Para Camargo, a conversa parte do ponto de que não existe métrica única. "Cada uma serve para justificar um retorno e um valor. Temos que chegar mais próximo do que é comparável – de onde estou saindo e para onde vou. Mas, mais do que isso, precisamos saber o que queremos construir, isto é, quais os objetivos da marca. E não há métrica única que resolva todos os problemas que ela tem. Até porque consumimos em lugares diferentes", argumentou. "Se não dá para medir, não dá para melhorar. A partir do momento que tenho mais métricas disponíveis consigo agir de forma mais eficiente dentro desse ecossistema. É um trabalho de construção e desafio nosso". 

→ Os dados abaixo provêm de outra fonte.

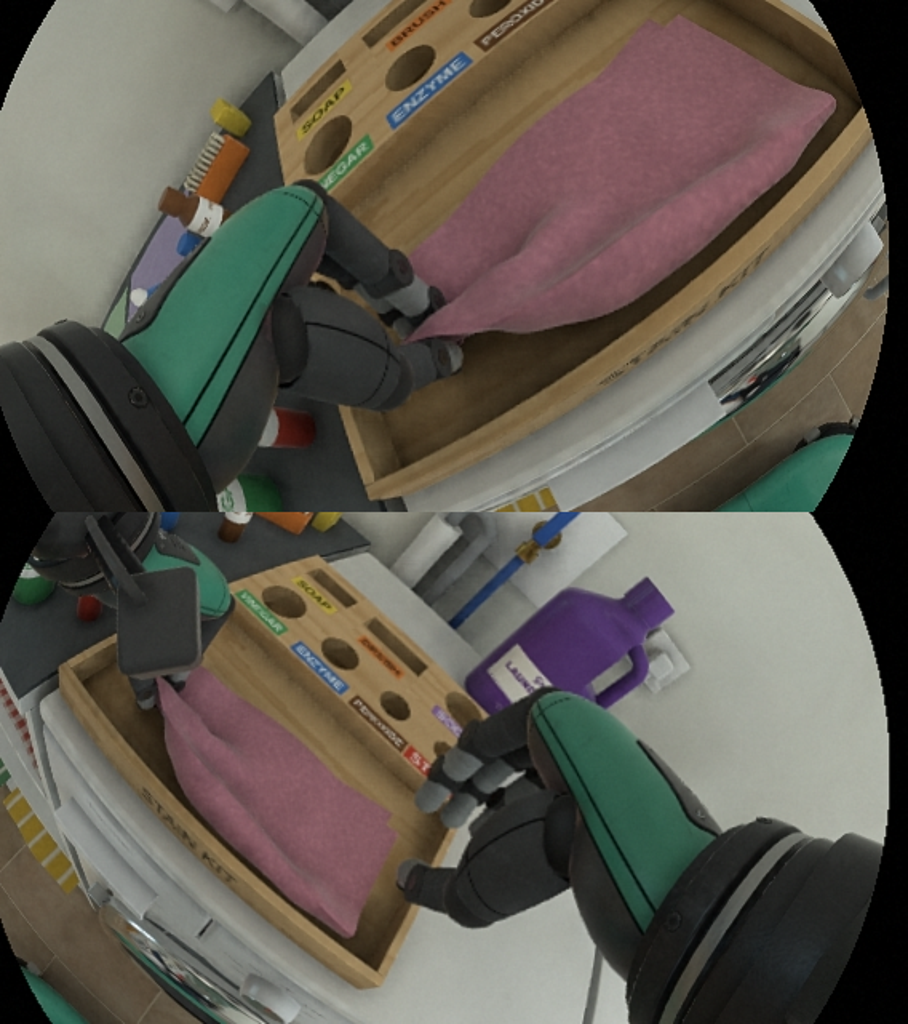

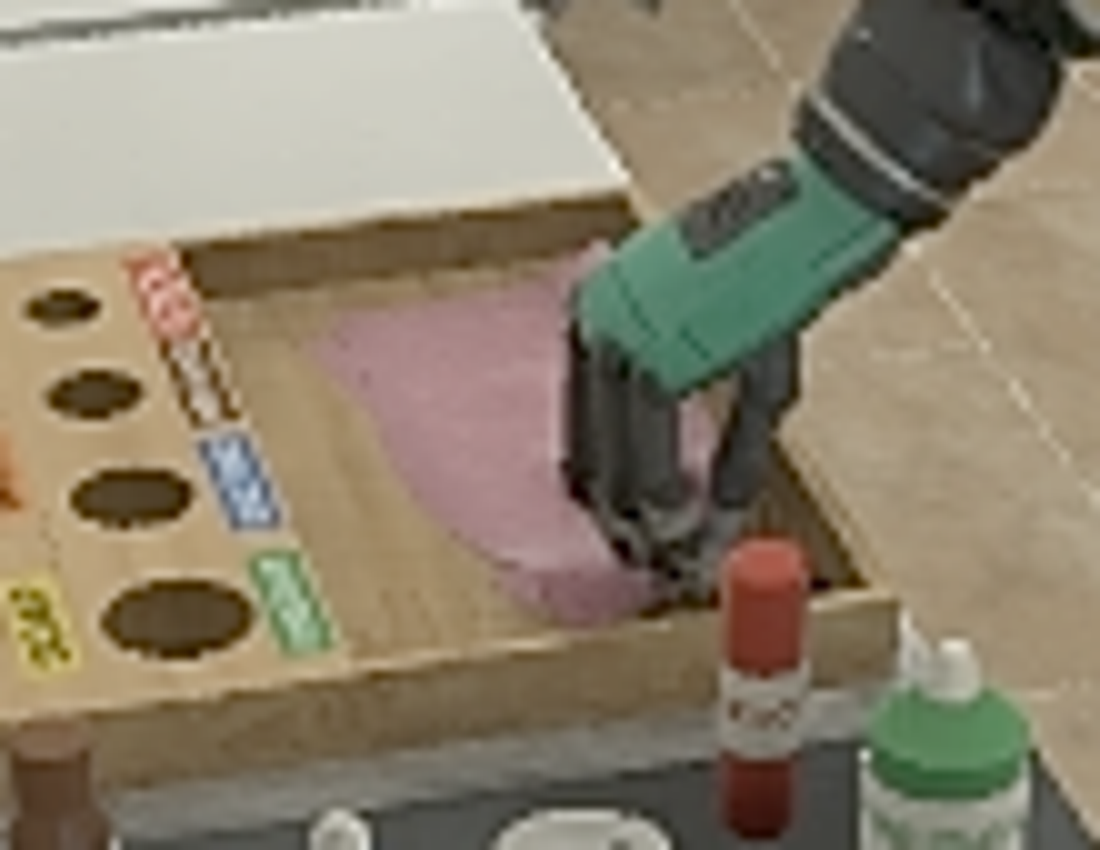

Fernandes conclui que, no final, as métricas precisam conversar. A cadeia de investimentos publicitários está em diferentes plataformas e continuará assim. Por isso não tem como ter uma métrica para juntar todas essas plataformas – mas elas minimamente precisam conversar, até porque as estratégias se complementam. "Se essa discussão não acontecer vamos continuar no mundo fantasioso dos bilhões, o que não necessariamente fala sobre o seu desafio de negócio".